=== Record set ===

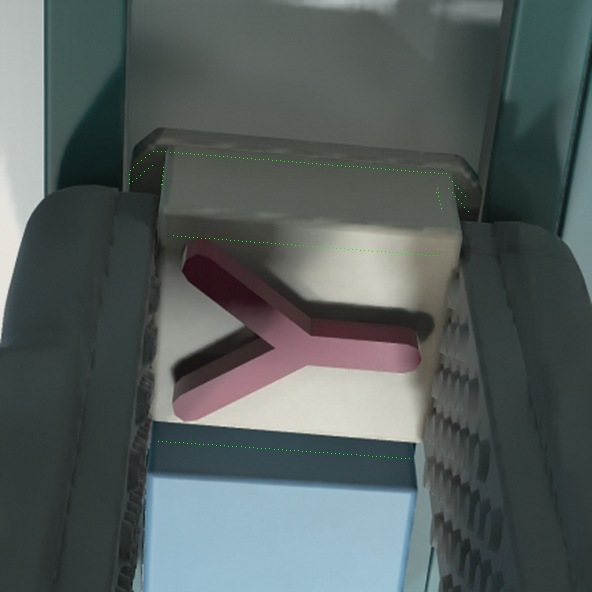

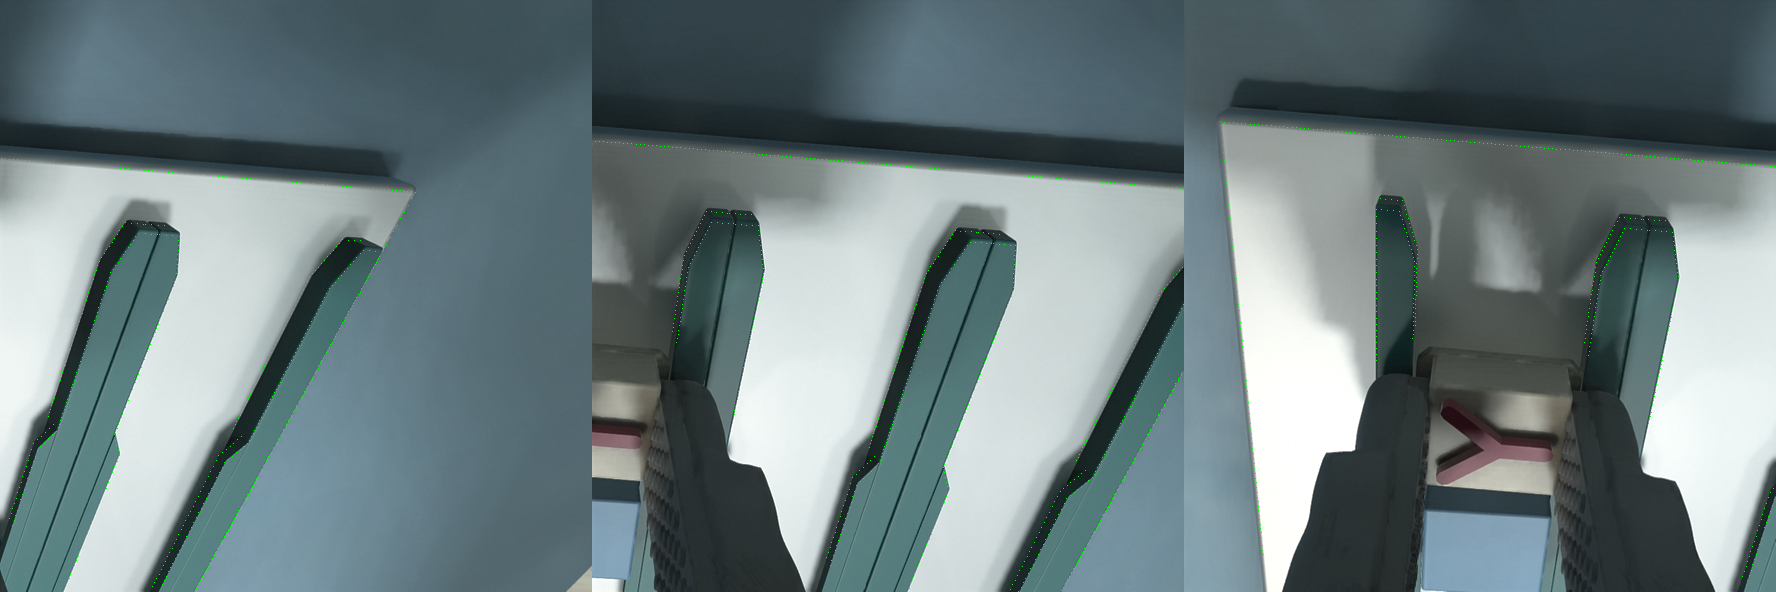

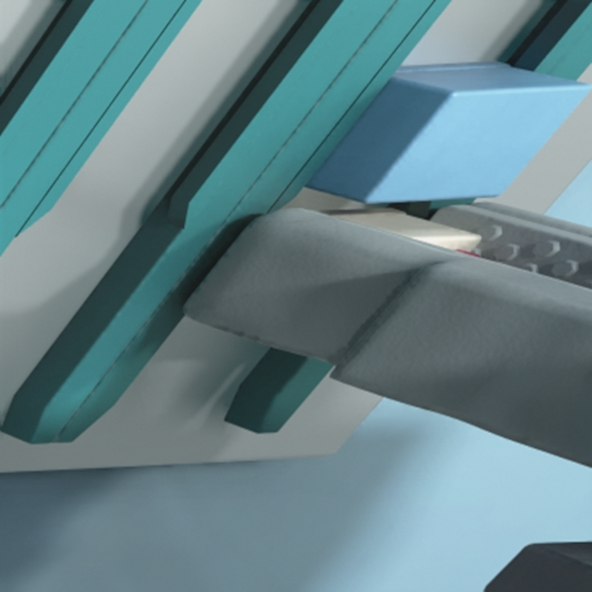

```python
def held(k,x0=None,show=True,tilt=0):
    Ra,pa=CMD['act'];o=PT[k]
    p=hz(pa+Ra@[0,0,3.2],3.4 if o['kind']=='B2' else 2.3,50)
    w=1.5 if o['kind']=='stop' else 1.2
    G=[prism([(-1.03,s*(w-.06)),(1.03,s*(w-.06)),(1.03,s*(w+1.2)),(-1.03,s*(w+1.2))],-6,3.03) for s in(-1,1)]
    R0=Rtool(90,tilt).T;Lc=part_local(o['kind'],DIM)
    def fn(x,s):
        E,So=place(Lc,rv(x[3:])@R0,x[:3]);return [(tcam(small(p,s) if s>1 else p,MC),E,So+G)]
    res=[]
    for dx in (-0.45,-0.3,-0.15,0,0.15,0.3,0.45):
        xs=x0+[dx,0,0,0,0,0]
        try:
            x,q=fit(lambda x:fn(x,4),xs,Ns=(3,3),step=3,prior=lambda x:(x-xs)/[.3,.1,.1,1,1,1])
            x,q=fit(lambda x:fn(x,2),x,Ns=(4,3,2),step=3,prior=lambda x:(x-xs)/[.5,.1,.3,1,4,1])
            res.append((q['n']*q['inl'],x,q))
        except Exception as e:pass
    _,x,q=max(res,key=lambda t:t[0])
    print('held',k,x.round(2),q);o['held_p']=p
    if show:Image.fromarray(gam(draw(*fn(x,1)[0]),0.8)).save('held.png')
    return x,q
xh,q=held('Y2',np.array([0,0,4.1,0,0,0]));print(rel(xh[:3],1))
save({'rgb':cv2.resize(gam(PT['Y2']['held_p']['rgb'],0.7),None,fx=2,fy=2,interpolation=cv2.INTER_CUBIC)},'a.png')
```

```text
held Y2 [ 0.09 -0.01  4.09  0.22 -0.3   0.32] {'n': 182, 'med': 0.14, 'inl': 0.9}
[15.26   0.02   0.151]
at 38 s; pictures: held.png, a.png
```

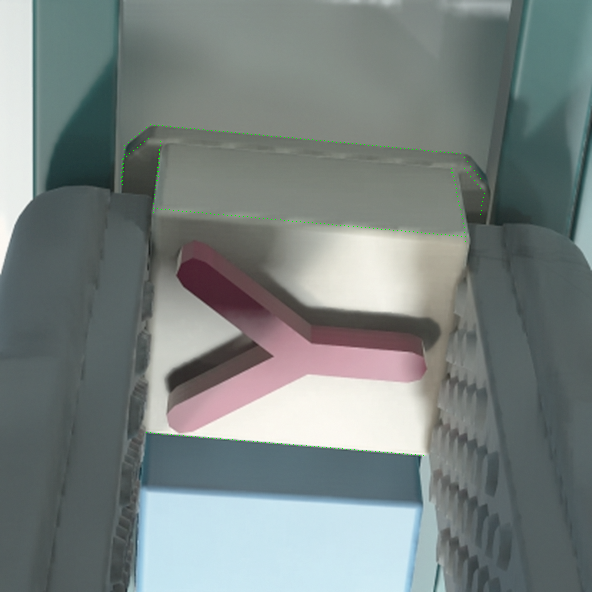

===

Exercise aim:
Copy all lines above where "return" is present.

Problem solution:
        E,So=place(Lc,rv(x[3:])@R0,x[:3]);return [(tcam(small(p,s) if s>1 else p,MC),E,So+G)]
    return x,q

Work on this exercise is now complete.